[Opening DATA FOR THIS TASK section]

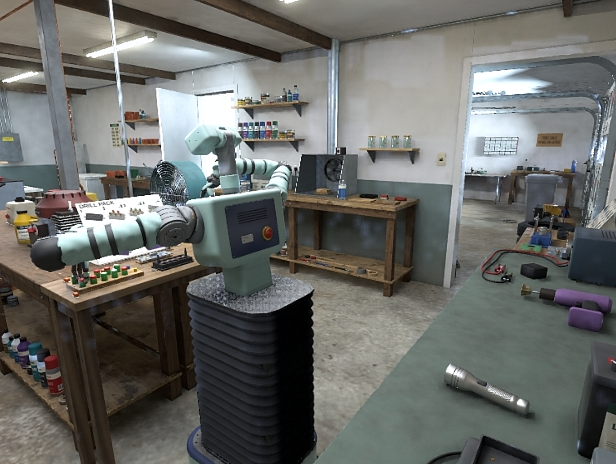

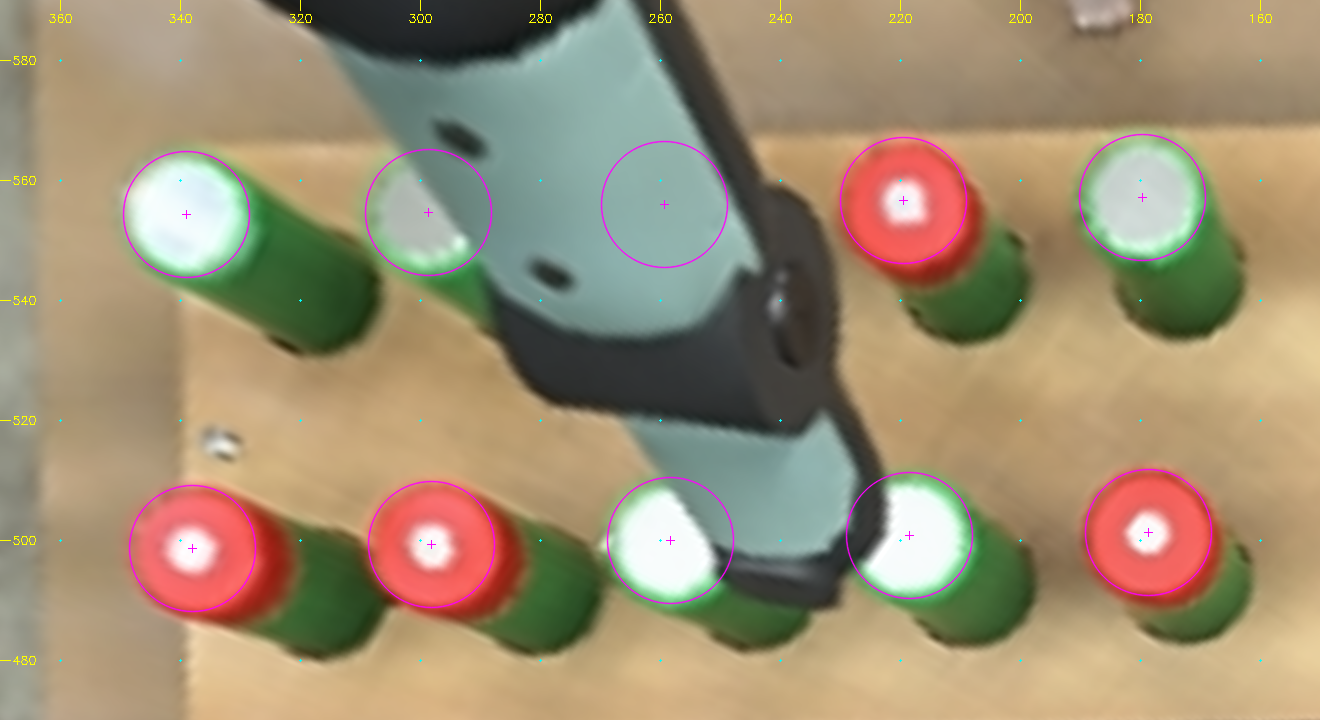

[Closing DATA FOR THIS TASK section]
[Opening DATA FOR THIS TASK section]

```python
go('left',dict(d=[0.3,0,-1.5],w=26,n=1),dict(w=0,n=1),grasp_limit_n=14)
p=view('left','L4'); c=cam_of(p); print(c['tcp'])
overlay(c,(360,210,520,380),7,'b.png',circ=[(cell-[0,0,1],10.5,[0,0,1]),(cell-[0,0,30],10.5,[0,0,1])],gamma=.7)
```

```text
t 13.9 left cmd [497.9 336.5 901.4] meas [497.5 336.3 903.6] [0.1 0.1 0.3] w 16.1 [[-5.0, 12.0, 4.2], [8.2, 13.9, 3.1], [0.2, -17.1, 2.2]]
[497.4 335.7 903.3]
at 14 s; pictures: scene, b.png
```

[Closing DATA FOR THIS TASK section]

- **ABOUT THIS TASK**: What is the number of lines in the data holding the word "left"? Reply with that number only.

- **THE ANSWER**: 3